Huawei Cloud Istio Community contribution
Huawei is a start-up member, platinum member and CNCF / Kubernetes TOC member of CNCF Foundation. The Kubernetes community contributed the first in China, the third in the world, and 3000 + PR in the world, and successively contributed important projects such as cluster federation, advanced scheduling strategy, IPVS load balancing, container storage snapshots and so on.
With the further production of the Istio project, the team is also actively involved in the community contribution of Istio. At present, the community contributes first in China and third in the world. 3 seats for Approver, 6 seats for Member and several seats for Contributor.

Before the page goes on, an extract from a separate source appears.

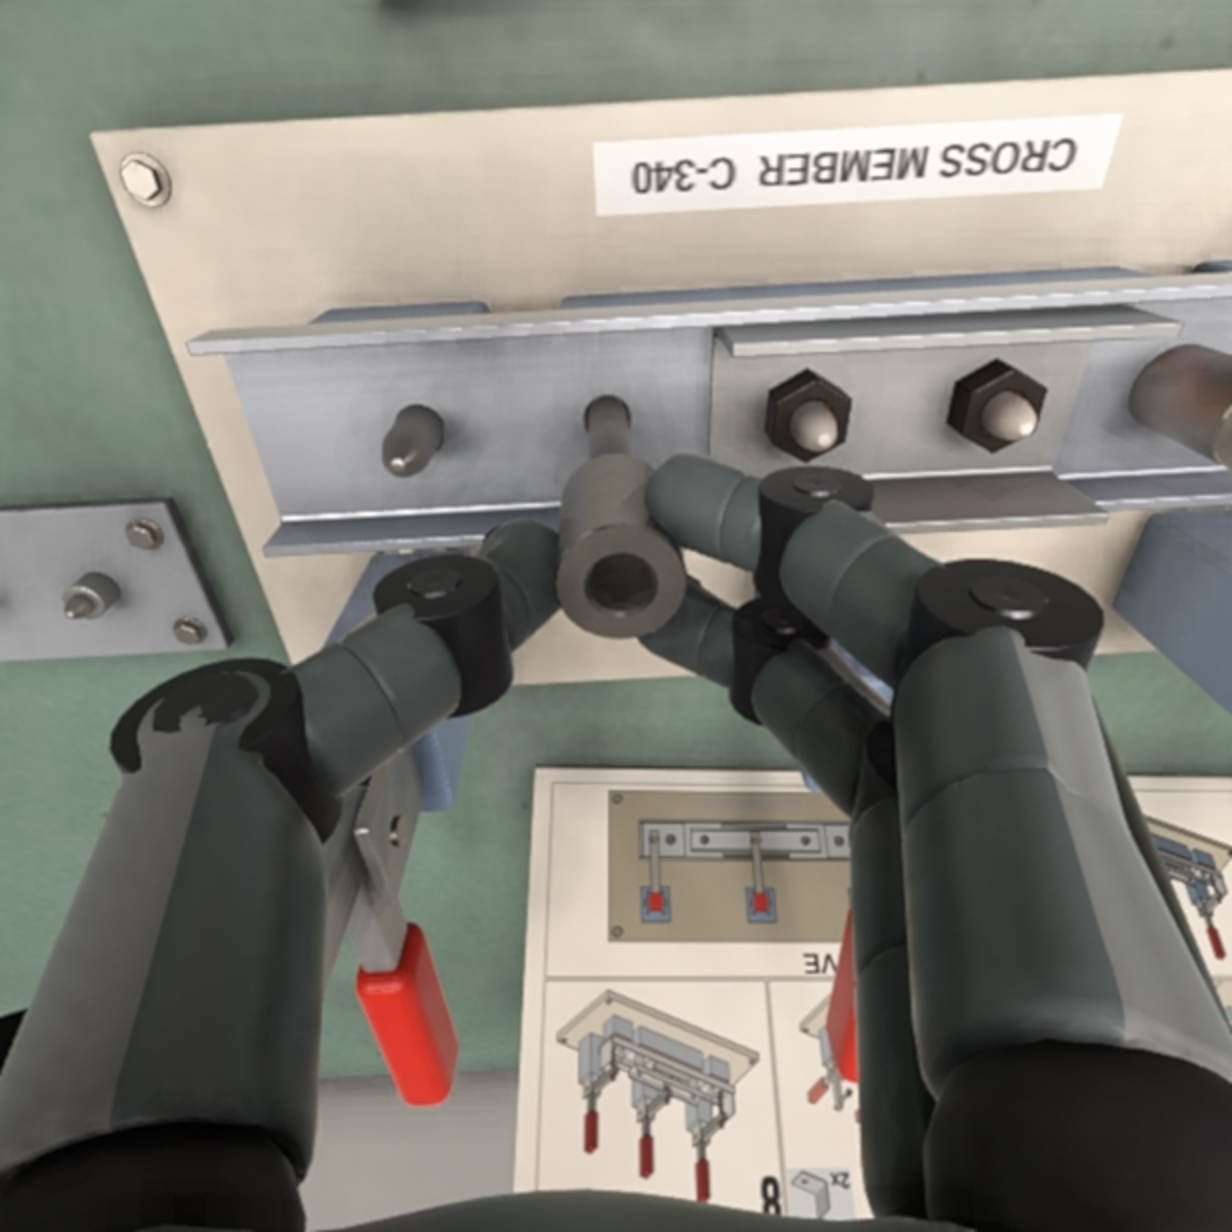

Health check of HTTP protocol is realized through Pilot agent forwarding: for mTLS enabled environment, traditional kubernetes http health check can not work, sidecar forwarding function is realized, and injector is injected automatically.
Istioctl debug function enhancement: in view of istioctl missing query ability of endpoint in sidecar, increase proxy-config endpoint, proxy-status endpoint commands, improve debug efficiency.
HTTPRetry API enhancement: added HTTPRetry configuration item RetryOn policy, which allows you to control sidecar retry.
Implementation of MCP configuration: Pilot supports mesh configuration and can interact with galley and other server clients that implement MCP protocol to obtain configuration. To decouple the back-end registry.
Pilot CPU exception problem resolution: 1.0.0-snapshot.0 pilot free status CPU utilization is more than 20%, reduced to less than 1%.
Optimization of Pilot service data delivery: cache service to avoid repeated conversion each time push.
Query optimization of Pilot service instance: query endpoints according to label selector (covering more than 95% of scenarios) to avoid traversing the endpoints of all namespace.
Performance optimization of Pilot data Push: update the original serial sequential push configuration to parallel push to reduce the sending delay of the configuration.